Glycan arrays are efficient tools leading to the discovery of therapeutic strategies. InnoScan analyses of glycan arrays enable to identify specific glycan interactions. With the development of antibiotic resistance, infections are harder to treat. According to the WHO, antimicrobial resistance is one of the current global health threat. Therefore, it is urgent to find novel drugs or vaccines.
Ubiquitous biopolymers for drug discovery and vaccine development
Glycans, or polysaccharides, are complex biomolecules composed of sugar units linked by glycosidic bounds. These biopolymers can be linear, branched or associated with lipids or proteins. Glycans are mainly present on cell surfaces such as virus capsules or surface receptors. They play key roles in biological and physiological processes such as cell adhesion, cell signaling or virus cell-entry.
Thus, glycan studies help in the drug discovery and vaccines development.
The MeSh defines glycomics as the study of glycan structures and functions of an organism. This field helps to identify functional interactions with glycans. Understanding glycan interactions with host cells or immune cells is essential for the development of novel therapeutics. Progress in glycan synthesis, coupled with automation development insure high-throughput technologies. Glycan arrays is one of these technologies, insuring high-performance glycan-bindings analysis.
High-throughput analysis of glycan bindings with fluorescent glycan arrays
The aim of glycan arrays is to immobilize hundreds of glycans on a miniaturized support. With samples incubation, the spotted glycans interact with pathogen cells or biomolecules present in blood. In a single experiment, glycan arrays simultaneously test thousands of binding events, providing high-throughput analysis of interactions. Detection methods, such as fluorescent molecules identify which glycans, are involved in the specific bindings and hence in the cell function.

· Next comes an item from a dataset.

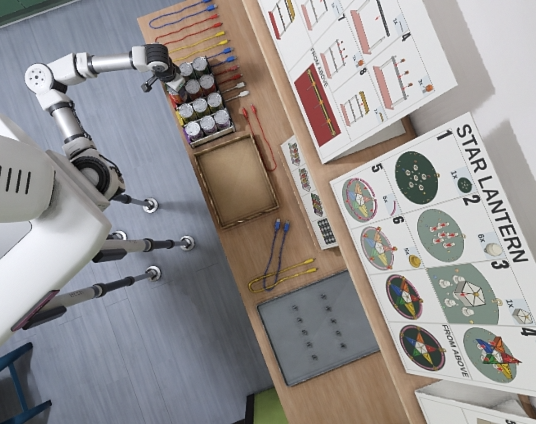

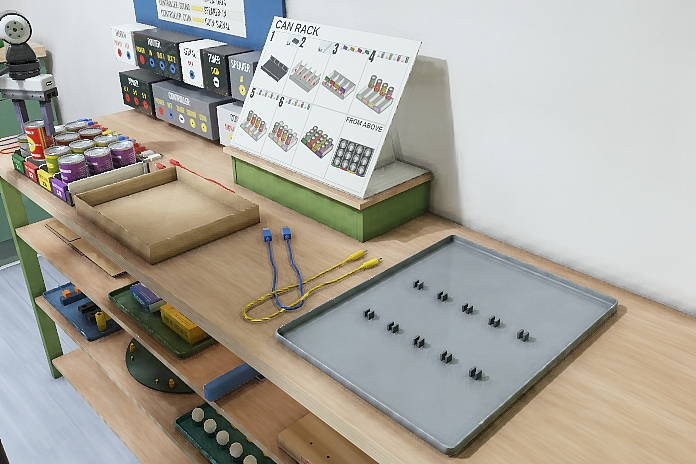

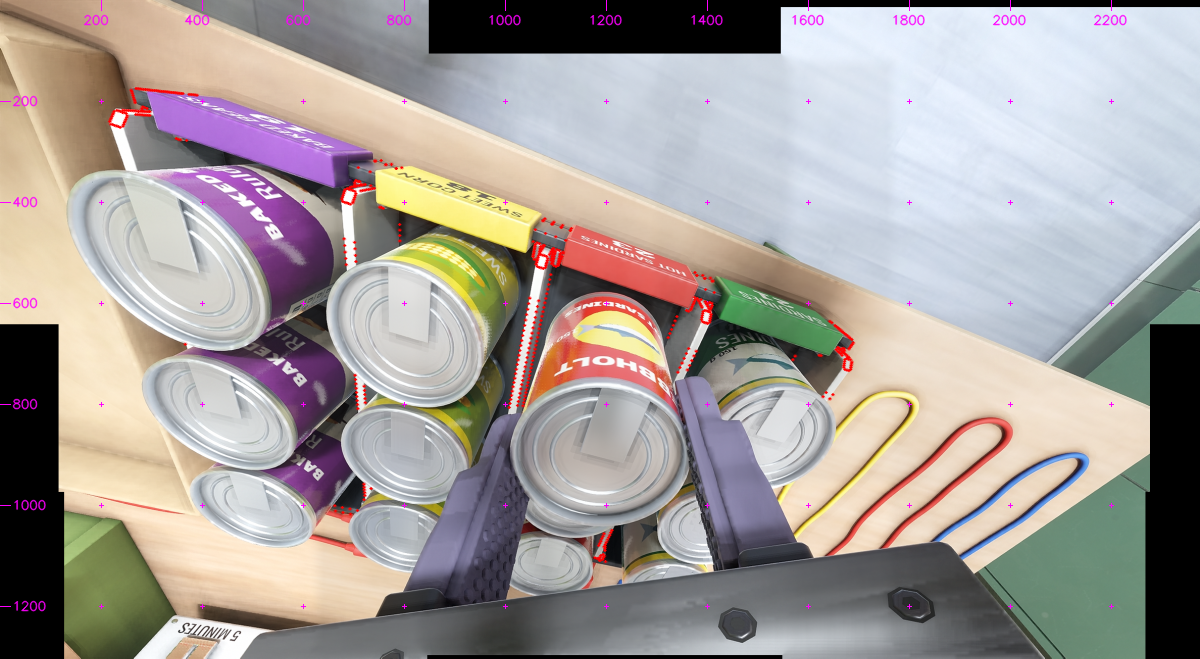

Innopsys fluorescent scanners precisely detect fluorescence emissions and provide rapid and high-resolution identification of glycan bindings. The Innoscan 1100 is particularly adapted for glycan array analysis with a three-color detection and pixel size of up to 0.5µm.
Novel therapeutic strategies with glycan arrays
Glycan arrays help to detect specific interactions between pathogenic glycans and host cells, allowing to discover new therapeutic strategies. For example, reducing the pathogen glycan-host cell interactions is a strategy to prevent bacterial adherence or biofilm formation. The identification of interactions between glycans and immune cells, such as antibodies, is also interesting for vaccine development.
Glycan-based vaccines with glycan arrays
According to the WHO, vaccination against infectious pathogens with drug-resistance strains are a cost-effective alternative. The development of carbohydrate-based vaccines needs the identification of glycan epitopes. The latter are glycans from pathogen surface that elicit anti-glycan antibody responses. Glycan arrays can identify these epitopes, as peptide arrays for the development of synthetic vaccines. The identification of glycan epitopes leads to the construction of synthetic glycan-based vaccines, inducing a protective immune response. As for synthetic peptide vaccines, the interest of synthetic glycan vaccines is to reduce side effects and mutations. The conjugation of an immunogenic carrier protein with a glycan epitope can improve the immunogenicity of glycan-based vaccines.